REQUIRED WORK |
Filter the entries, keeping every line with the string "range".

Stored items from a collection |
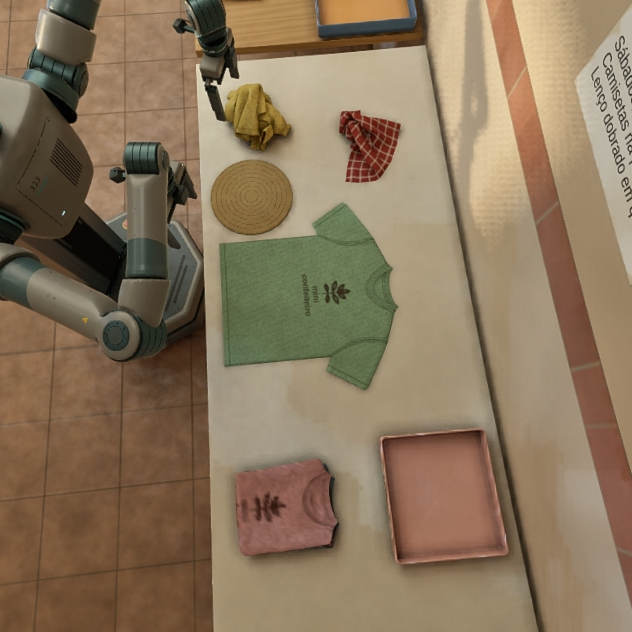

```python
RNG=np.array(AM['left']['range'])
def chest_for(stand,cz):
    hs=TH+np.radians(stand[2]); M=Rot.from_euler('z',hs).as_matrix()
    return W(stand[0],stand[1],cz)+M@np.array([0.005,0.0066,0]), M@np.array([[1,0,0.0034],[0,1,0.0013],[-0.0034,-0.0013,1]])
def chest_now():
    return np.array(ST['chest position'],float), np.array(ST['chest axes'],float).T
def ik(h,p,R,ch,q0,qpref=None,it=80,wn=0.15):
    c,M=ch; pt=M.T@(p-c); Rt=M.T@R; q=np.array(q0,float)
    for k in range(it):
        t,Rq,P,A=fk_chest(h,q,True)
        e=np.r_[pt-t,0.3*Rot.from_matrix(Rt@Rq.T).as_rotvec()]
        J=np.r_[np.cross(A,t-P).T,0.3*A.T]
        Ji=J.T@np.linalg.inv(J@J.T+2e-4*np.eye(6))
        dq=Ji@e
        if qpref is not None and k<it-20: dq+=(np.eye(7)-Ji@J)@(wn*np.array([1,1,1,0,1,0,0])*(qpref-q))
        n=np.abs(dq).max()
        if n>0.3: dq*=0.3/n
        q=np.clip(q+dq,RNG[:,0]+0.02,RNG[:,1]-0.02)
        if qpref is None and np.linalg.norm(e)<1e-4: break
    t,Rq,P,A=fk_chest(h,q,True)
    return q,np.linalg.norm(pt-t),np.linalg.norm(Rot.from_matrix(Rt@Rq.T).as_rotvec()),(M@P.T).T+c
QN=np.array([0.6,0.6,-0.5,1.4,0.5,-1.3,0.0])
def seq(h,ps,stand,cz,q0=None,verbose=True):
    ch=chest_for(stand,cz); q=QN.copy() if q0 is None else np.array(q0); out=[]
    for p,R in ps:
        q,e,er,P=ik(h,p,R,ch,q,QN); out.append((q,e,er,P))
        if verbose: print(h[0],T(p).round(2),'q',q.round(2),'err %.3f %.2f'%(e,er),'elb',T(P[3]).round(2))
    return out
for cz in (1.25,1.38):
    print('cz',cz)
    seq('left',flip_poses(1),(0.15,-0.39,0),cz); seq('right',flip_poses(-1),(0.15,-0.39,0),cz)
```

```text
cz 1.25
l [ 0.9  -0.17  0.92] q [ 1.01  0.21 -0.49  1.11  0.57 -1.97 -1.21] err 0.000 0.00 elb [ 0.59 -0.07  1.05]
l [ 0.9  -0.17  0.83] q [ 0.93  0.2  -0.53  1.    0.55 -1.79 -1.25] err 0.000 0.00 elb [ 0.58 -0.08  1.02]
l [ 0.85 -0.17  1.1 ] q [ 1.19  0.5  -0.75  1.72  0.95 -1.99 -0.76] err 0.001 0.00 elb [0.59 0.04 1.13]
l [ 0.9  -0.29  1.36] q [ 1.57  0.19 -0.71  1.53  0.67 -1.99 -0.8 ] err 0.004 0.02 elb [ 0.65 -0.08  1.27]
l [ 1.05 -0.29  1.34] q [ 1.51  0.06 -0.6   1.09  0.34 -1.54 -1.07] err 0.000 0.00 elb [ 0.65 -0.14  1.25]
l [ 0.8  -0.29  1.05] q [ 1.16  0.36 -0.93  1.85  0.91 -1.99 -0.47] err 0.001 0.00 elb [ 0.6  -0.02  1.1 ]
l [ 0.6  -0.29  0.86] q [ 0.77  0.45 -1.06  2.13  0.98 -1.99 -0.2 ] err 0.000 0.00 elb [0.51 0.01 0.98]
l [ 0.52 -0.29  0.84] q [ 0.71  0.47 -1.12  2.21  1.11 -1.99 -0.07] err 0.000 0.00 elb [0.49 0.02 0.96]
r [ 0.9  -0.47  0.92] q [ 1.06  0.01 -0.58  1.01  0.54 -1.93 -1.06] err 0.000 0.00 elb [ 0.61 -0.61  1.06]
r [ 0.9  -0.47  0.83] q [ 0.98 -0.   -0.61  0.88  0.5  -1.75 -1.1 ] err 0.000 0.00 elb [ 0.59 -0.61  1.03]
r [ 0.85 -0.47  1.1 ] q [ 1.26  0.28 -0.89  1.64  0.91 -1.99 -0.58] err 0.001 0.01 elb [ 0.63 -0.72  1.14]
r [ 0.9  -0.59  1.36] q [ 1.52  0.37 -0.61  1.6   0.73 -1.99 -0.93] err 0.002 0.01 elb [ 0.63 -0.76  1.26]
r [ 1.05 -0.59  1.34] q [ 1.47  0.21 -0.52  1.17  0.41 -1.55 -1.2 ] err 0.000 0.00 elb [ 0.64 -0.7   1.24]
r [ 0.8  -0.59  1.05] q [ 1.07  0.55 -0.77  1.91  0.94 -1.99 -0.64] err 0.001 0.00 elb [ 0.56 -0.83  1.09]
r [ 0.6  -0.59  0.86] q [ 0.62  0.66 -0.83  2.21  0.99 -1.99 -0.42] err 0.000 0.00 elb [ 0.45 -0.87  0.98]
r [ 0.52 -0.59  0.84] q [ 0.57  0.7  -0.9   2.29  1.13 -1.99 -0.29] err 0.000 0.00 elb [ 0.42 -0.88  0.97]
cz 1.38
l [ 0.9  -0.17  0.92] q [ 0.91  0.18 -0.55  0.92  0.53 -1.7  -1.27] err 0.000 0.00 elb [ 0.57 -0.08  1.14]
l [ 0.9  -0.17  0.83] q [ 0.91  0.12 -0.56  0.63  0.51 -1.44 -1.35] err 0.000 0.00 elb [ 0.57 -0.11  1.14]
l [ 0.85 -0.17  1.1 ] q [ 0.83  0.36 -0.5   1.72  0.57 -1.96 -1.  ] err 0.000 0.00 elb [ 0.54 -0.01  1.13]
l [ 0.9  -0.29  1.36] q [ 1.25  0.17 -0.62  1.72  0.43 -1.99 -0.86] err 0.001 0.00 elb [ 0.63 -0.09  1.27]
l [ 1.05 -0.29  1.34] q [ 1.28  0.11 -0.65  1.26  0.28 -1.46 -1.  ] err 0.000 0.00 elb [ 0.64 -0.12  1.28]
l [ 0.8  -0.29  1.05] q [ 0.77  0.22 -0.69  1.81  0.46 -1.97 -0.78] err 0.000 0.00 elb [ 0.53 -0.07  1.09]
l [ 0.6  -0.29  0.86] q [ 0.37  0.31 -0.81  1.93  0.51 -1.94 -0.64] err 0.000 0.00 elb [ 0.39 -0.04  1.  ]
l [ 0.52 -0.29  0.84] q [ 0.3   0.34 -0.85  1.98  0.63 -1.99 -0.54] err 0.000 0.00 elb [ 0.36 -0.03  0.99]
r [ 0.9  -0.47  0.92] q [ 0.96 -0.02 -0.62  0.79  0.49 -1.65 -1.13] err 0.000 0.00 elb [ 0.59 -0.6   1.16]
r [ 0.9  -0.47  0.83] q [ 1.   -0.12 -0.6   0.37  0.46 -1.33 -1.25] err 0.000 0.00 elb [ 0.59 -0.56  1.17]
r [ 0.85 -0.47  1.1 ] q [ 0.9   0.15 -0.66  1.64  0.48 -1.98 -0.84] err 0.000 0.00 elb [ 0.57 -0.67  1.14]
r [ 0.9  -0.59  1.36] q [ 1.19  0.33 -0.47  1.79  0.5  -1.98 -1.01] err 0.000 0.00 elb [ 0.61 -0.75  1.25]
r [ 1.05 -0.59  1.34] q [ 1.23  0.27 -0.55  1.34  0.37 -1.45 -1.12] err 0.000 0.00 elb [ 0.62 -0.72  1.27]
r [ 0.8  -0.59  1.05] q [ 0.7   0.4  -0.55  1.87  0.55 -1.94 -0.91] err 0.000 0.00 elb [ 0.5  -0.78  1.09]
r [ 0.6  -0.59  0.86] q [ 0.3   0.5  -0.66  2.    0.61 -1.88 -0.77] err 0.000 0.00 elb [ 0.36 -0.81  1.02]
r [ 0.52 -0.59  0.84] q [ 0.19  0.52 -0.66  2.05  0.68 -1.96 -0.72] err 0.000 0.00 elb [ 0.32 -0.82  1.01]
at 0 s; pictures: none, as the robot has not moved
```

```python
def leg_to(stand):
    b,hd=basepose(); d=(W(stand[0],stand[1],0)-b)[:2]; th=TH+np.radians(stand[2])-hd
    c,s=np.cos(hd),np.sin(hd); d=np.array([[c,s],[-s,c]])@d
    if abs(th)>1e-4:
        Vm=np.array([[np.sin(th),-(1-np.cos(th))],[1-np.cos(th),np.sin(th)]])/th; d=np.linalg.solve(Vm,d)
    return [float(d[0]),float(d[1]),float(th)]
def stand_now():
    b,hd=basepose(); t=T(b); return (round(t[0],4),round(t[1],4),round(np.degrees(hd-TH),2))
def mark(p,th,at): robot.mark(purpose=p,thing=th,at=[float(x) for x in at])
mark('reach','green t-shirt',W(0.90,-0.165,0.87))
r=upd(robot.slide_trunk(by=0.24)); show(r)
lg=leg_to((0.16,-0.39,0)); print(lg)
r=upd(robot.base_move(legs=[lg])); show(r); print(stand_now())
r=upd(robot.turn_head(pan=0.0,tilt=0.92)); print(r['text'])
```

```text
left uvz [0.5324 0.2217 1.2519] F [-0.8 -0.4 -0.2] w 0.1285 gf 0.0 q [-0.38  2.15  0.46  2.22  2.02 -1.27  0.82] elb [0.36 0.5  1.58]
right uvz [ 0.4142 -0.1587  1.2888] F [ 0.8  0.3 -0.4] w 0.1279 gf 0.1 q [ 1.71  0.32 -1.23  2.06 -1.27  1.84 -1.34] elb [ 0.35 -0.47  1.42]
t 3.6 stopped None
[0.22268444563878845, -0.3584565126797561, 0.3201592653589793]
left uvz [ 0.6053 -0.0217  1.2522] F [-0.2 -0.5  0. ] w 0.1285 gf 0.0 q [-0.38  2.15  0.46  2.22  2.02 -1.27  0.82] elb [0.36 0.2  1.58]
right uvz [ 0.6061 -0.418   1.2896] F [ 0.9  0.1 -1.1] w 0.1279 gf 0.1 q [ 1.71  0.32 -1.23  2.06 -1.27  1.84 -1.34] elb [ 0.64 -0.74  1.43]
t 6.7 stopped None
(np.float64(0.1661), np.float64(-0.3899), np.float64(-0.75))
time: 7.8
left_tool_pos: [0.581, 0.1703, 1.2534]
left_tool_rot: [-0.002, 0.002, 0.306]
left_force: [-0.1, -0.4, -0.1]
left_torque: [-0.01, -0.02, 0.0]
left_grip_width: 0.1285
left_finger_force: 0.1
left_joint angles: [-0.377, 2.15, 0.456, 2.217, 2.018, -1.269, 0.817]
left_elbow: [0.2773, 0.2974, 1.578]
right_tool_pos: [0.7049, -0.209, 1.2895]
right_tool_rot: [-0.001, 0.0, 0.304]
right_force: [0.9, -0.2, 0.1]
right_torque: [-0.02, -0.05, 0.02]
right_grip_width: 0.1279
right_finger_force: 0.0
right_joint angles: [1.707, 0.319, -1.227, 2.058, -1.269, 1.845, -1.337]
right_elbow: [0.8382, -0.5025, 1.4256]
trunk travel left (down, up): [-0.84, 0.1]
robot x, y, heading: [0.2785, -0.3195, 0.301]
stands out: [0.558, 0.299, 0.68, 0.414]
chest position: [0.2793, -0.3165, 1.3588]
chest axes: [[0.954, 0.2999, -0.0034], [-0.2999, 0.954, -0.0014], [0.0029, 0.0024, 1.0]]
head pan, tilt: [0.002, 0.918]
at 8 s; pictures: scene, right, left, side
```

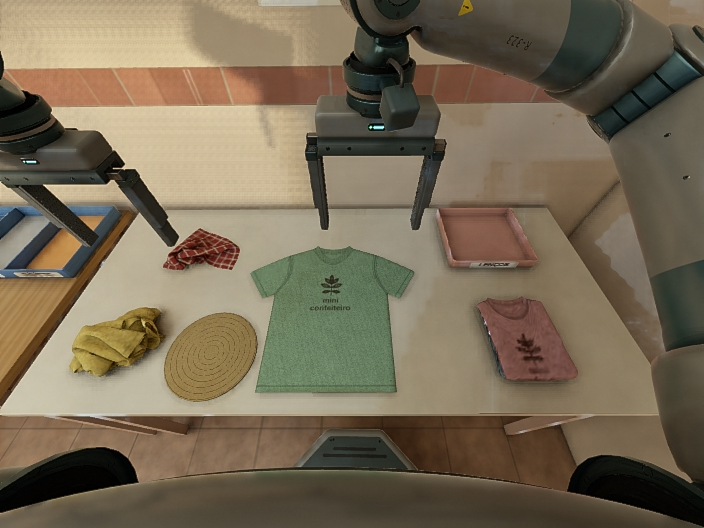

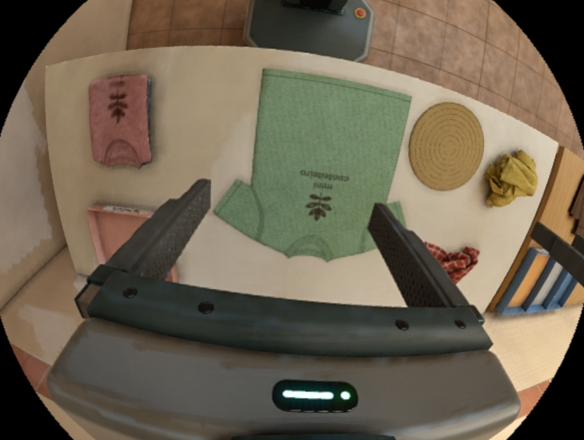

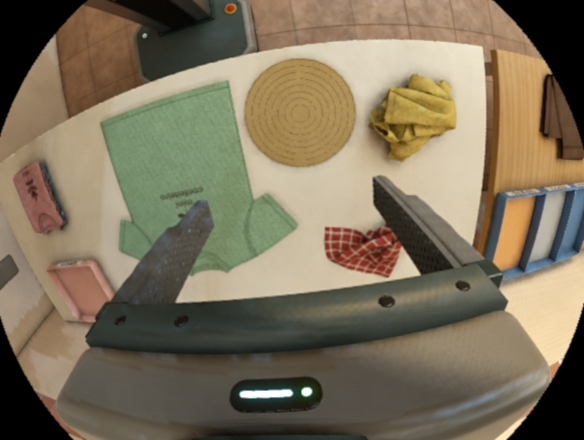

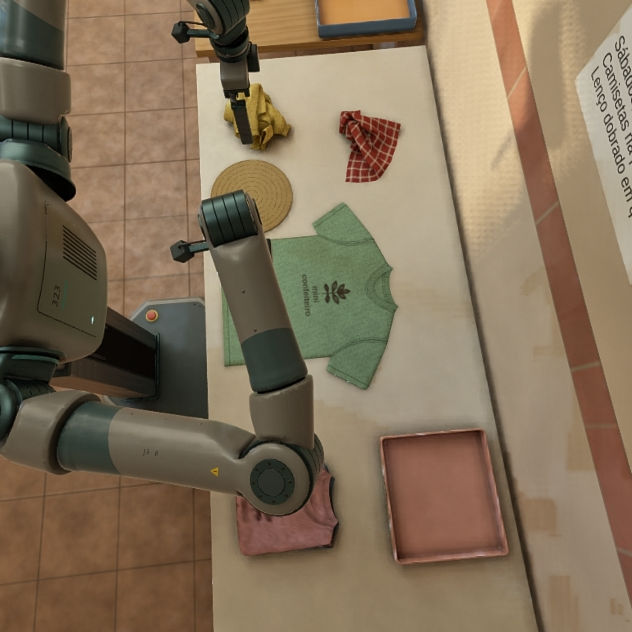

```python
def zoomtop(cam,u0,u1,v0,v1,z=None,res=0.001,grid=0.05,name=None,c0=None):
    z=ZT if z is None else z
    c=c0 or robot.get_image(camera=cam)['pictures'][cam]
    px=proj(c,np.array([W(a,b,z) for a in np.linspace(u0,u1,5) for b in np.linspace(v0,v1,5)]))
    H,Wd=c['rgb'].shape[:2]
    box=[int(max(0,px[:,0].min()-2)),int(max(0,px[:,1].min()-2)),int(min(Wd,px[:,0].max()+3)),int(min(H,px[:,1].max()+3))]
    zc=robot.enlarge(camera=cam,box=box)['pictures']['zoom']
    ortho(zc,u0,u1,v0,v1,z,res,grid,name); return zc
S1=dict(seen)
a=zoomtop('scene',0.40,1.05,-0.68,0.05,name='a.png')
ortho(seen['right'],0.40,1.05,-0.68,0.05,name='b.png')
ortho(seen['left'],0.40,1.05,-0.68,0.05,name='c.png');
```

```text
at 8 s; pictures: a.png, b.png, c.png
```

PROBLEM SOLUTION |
RNG=np.array(AM['left']['range'])
    for k in range(it):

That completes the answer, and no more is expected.